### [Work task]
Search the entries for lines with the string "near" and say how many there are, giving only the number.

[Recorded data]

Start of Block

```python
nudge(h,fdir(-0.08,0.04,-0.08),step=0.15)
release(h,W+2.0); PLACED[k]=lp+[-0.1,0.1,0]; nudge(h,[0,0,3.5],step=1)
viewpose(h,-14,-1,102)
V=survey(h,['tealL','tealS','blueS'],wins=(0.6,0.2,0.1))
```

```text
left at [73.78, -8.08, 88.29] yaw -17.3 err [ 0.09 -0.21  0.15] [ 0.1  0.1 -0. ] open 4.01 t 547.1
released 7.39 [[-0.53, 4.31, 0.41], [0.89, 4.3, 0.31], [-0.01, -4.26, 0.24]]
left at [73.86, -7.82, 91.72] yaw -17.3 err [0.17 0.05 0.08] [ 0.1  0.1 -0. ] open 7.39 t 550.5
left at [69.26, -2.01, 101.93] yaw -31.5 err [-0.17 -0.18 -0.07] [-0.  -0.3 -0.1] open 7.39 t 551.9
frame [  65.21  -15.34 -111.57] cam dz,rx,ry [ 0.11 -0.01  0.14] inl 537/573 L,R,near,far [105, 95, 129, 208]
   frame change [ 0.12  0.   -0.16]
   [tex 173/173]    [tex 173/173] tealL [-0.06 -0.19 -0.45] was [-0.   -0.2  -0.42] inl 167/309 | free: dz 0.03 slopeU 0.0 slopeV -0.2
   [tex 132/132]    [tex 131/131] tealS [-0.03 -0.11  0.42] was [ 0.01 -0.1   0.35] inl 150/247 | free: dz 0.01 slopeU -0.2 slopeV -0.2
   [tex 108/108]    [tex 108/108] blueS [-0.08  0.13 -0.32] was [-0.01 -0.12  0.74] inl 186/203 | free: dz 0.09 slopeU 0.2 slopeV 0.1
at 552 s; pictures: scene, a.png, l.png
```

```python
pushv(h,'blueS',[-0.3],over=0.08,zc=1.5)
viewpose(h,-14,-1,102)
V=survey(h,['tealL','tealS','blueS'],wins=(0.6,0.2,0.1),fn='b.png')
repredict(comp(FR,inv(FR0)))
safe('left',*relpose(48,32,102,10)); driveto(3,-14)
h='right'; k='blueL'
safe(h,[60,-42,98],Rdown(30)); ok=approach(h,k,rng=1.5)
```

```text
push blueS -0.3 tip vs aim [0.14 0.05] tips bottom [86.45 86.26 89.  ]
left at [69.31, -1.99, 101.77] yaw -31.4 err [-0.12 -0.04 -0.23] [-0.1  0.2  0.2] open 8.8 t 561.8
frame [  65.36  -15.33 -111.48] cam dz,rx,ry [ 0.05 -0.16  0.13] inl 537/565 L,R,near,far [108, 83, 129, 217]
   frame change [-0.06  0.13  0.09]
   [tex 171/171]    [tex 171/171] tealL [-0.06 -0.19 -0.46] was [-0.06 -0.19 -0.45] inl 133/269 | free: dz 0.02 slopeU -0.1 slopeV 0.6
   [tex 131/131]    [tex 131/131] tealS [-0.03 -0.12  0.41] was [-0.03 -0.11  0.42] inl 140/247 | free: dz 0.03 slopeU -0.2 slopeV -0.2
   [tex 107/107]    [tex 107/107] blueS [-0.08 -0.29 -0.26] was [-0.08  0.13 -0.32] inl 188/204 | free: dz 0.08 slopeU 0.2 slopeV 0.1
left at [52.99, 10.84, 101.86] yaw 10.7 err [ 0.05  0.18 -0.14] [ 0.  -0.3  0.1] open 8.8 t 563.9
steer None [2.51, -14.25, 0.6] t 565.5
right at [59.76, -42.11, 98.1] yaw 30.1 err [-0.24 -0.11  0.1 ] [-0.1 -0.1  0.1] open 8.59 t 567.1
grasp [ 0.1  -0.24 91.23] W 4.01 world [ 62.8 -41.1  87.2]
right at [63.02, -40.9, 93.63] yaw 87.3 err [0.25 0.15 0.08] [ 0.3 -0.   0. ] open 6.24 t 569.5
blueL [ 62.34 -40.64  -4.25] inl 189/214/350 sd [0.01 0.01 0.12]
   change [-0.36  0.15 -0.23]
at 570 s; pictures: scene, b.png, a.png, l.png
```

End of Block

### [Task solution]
2